Portraits of the 12 species investigated, and representative amplitude displays and spectrograms of their calls as tested with the synergetic pattern recognition algorithm. Timebase is 35 ms, Frequencybase is 0-110 kHz.

Results

• The number of training calls positively correlates with recognition success (p << 0.01), because additional sequences include more of the variablity occuring between recordings of different individuals.
• Increasing the number of training calls taken per sequence marginally affects average classification success, indicating low intra- and high inter-individual variance.
• Species strongly influence classification results (Tab. 1).

Table 1:

Nyctalus noctula scores best and Myotis daubentoni worst (without the 3 'low n species'). Call spectrograms (Figures 1 a-m) and cluster analysis underline (Fig. 2) the echolocation call similarity in the Myotis group.

Figure 2:

• A discriminant component analysis identifies 46% of Myotis-calls properly (58% of all species' calls), when testing the one halve of the signals not used for the discriminant function description.
• The SA identifies 77% of the Myotis-calls correctly, when 9 learn-calls are used and MSP>0.5, DSB>0.2 are applied as scalar product delimiting criteria. 38% of the signals are thereby rejected from classification. Despite the cost of rejecting calls from the analysis, these values proved optimal in eliminating noisy or ambiguous calls, while minimising the loss of calls and maximising the recognition success.
• With 9 training calls, we reach an average overall recognition rate of 80% while rejecting 33% of the calls (Tab. 1).
• 5 training calls (different sequences) assertain a correct maximum score, and therefore identify the proper species (Fig. 3).

Figure 3:

Conclusions

Decreasing price/power ratio of portable hardware help to spread digital ultrasound field-recording in a wider group of users. Quality, speed and economy speak for new approaches like synergetics to acoustic signal recognition when compared to classical statistical analysis of discrete measurements taken from recordings.

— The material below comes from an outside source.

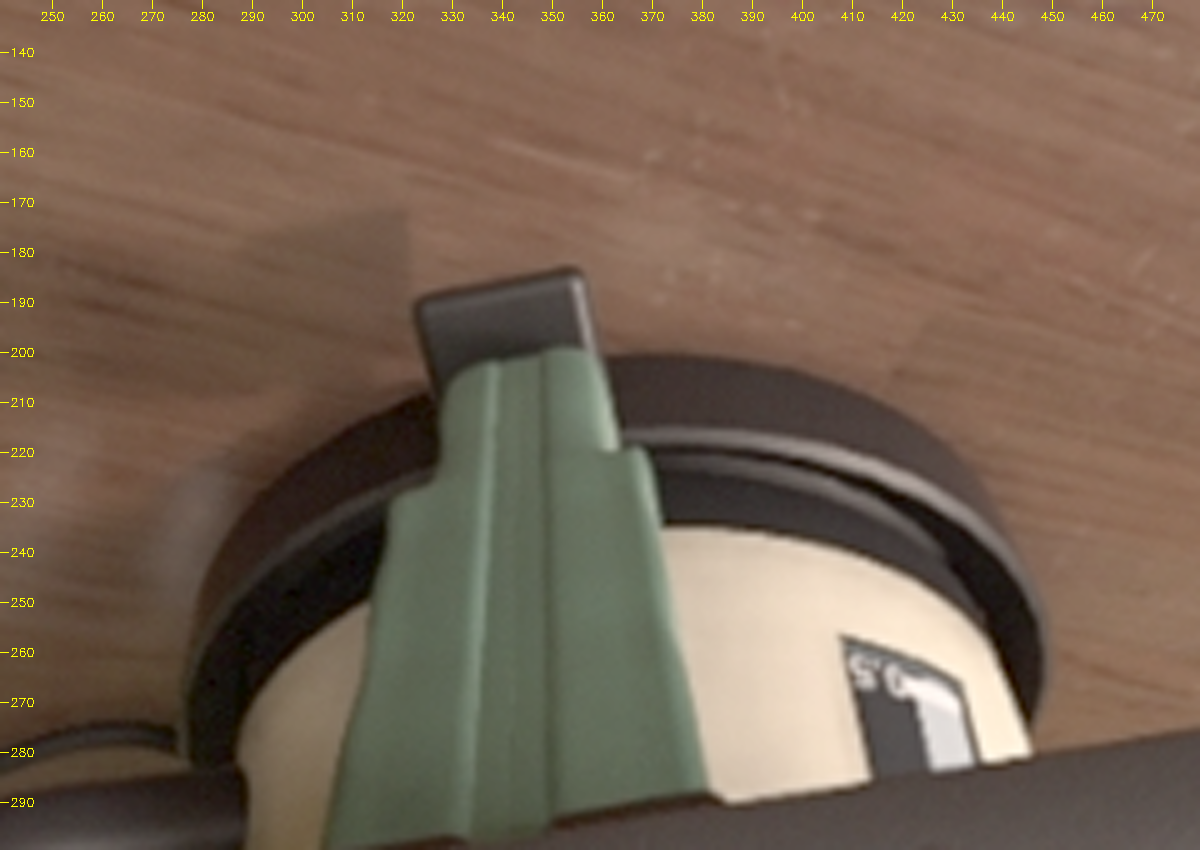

Our versatile program demonstrates a field alternative to crude heterodyne or count-down methods for species identification. Unsupervised, automated monitoring of species specific bat activity becomes possible. Furthermore, the software is fully user configurable for the classification of other signals (other taxonomic groups, behaviours).

However, we wish to express our concerns with many field biologists objecting to the system presented here. It constitues a so called 'black box', as only limited control can be attained over the synergetic classifier. We do not encourage lay people to feed data in such a system without prior understanding of the bioacoustics (e.g. bat echolocation) and the content and potential variability of learning and classification signals.

Acknowledgements

We are very grateful for Lars Petterssons generous help with recording hardware.